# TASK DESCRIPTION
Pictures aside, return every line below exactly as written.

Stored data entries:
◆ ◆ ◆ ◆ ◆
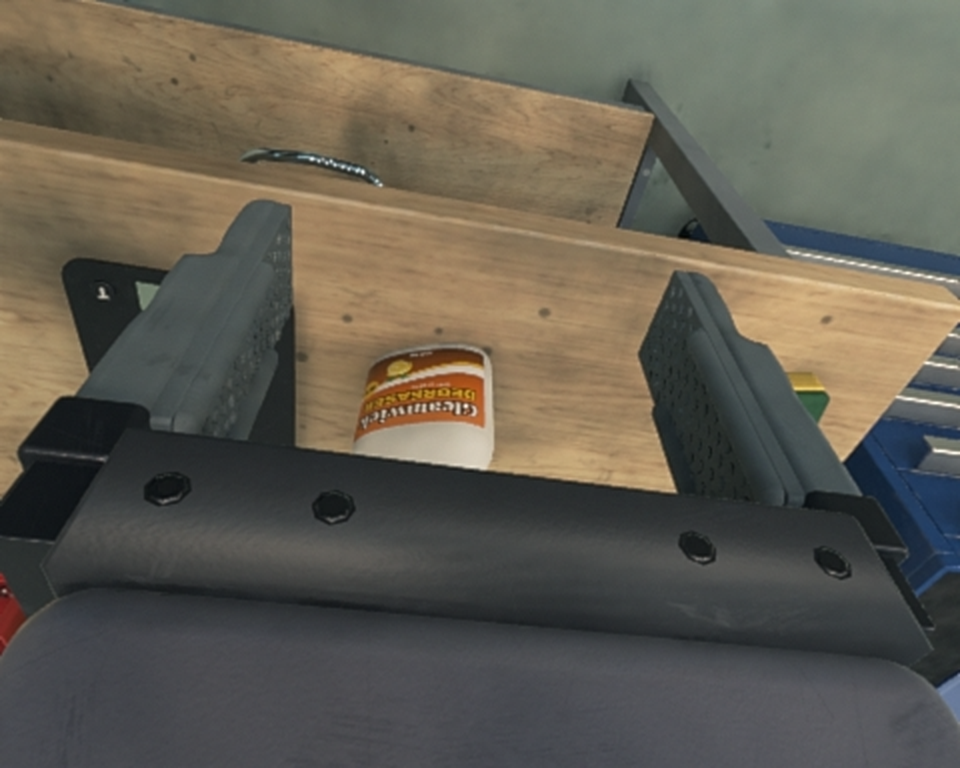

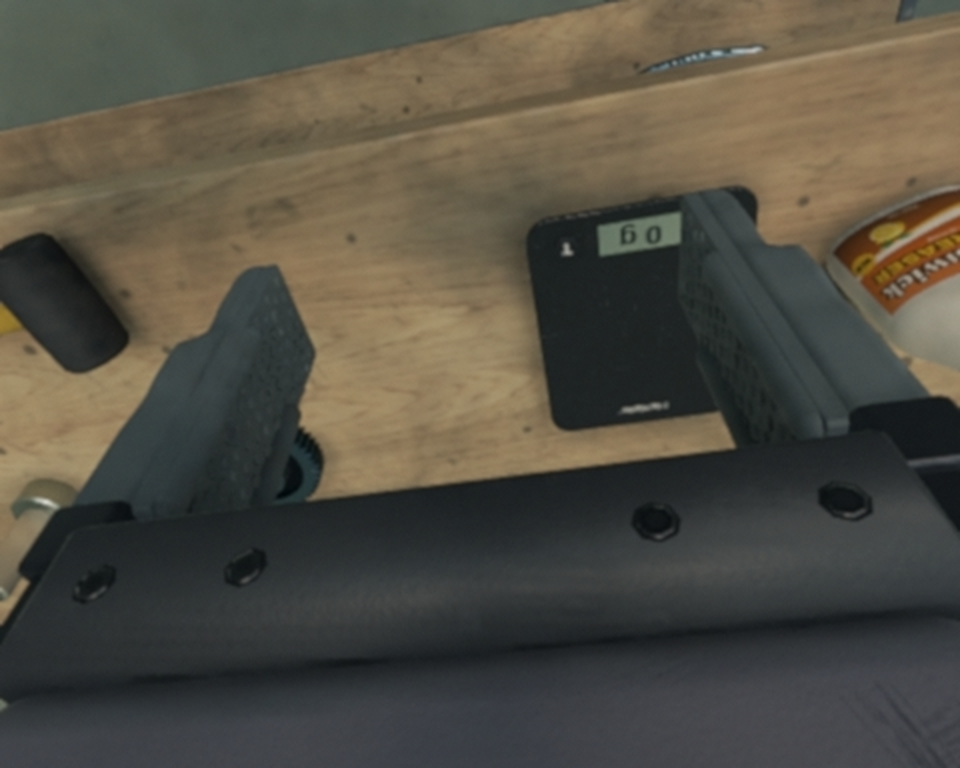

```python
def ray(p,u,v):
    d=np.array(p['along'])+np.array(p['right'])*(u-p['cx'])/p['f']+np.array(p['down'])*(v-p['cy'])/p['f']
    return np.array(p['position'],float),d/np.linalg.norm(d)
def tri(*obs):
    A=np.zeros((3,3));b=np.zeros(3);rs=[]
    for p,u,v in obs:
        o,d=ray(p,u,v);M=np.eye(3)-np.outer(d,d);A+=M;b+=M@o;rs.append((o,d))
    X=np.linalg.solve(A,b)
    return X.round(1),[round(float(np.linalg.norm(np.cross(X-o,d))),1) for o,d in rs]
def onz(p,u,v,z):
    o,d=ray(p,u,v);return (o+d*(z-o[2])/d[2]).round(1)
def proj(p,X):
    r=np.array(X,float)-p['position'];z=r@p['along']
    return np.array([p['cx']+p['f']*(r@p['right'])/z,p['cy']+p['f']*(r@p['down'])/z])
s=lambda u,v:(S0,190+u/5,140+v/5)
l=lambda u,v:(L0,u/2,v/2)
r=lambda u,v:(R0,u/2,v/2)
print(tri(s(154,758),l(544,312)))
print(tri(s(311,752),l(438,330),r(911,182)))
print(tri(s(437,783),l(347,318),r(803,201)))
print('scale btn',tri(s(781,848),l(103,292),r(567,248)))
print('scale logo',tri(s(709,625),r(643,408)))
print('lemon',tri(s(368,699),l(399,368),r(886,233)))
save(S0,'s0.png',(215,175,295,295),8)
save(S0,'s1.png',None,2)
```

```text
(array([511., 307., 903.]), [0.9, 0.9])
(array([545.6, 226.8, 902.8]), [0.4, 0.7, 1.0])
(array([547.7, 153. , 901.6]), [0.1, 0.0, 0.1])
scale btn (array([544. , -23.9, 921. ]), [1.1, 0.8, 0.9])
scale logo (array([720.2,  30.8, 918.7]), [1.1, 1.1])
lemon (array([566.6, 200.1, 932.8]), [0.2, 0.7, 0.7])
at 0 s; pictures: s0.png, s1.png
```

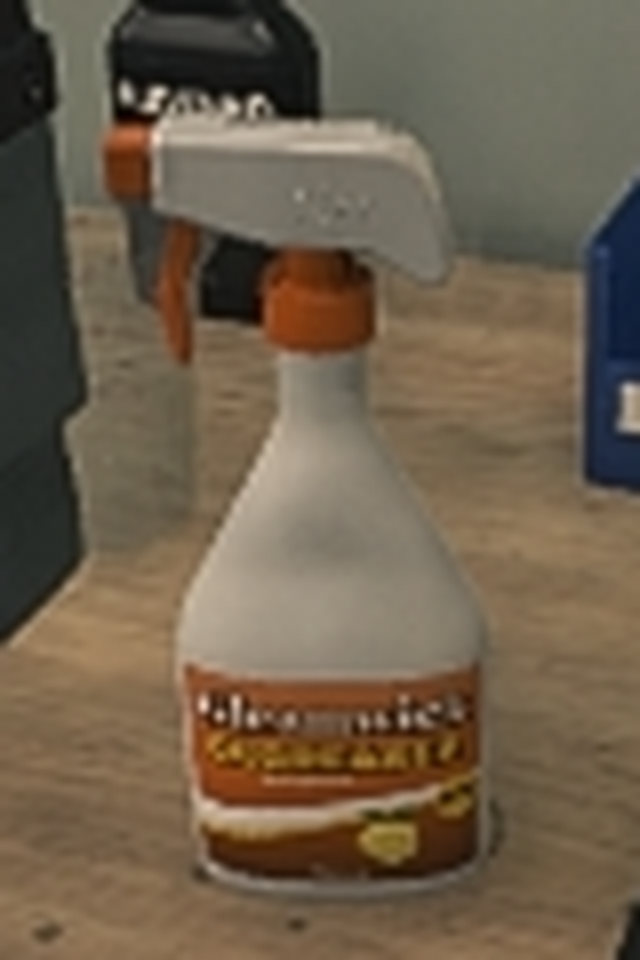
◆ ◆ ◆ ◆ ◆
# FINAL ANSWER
```python
def ray(p,u,v):
    d=np.array(p['along'])+np.array(p['right'])*(u-p['cx'])/p['f']+np.array(p['down'])*(v-p['cy'])/p['f']
    return np.array(p['position'],float),d/np.linalg.norm(d)
def tri(*obs):
    A=np.zeros((3,3));b=np.zeros(3);rs=[]
    for p,u,v in obs:
        o,d=ray(p,u,v);M=np.eye(3)-np.outer(d,d);A+=M;b+=M@o;rs.append((o,d))
    X=np.linalg.solve(A,b)
    return X.round(1),[round(float(np.linalg.norm(np.cross(X-o,d))),1) for o,d in rs]
def onz(p,u,v,z):
    o,d=ray(p,u,v);return (o+d*(z-o[2])/d[2]).round(1)
def proj(p,X):
    r=np.array(X,float)-p['position'];z=r@p['along']
    return np.array([p['cx']+p['f']*(r@p['right'])/z,p['cy']+p['f']*(r@p['down'])/z])
s=lambda u,v:(S0,190+u/5,140+v/5)
l=lambda u,v:(L0,u/2,v/2)
r=lambda u,v:(R0,u/2,v/2)
print(tri(s(154,758),l(544,312)))
print(tri(s(311,752),l(438,330),r(911,182)))
print(tri(s(437,783),l(347,318),r(803,201)))
print('scale btn',tri(s(781,848),l(103,292),r(567,248)))
print('scale logo',tri(s(709,625),r(643,408)))
print('lemon',tri(s(368,699),l(399,368),r(886,233)))
save(S0,'s0.png',(215,175,295,295),8)
save(S0,'s1.png',None,2)
```

```text
(array([511., 307., 903.]), [0.9, 0.9])
(array([545.6, 226.8, 902.8]), [0.4, 0.7, 1.0])
(array([547.7, 153. , 901.6]), [0.1, 0.0, 0.1])
scale btn (array([544. , -23.9, 921. ]), [1.1, 0.8, 0.9])
scale logo (array([720.2,  30.8, 918.7]), [1.1, 1.1])
lemon (array([566.6, 200.1, 932.8]), [0.2, 0.7, 0.7])
at 0 s; pictures: s0.png, s1.png
```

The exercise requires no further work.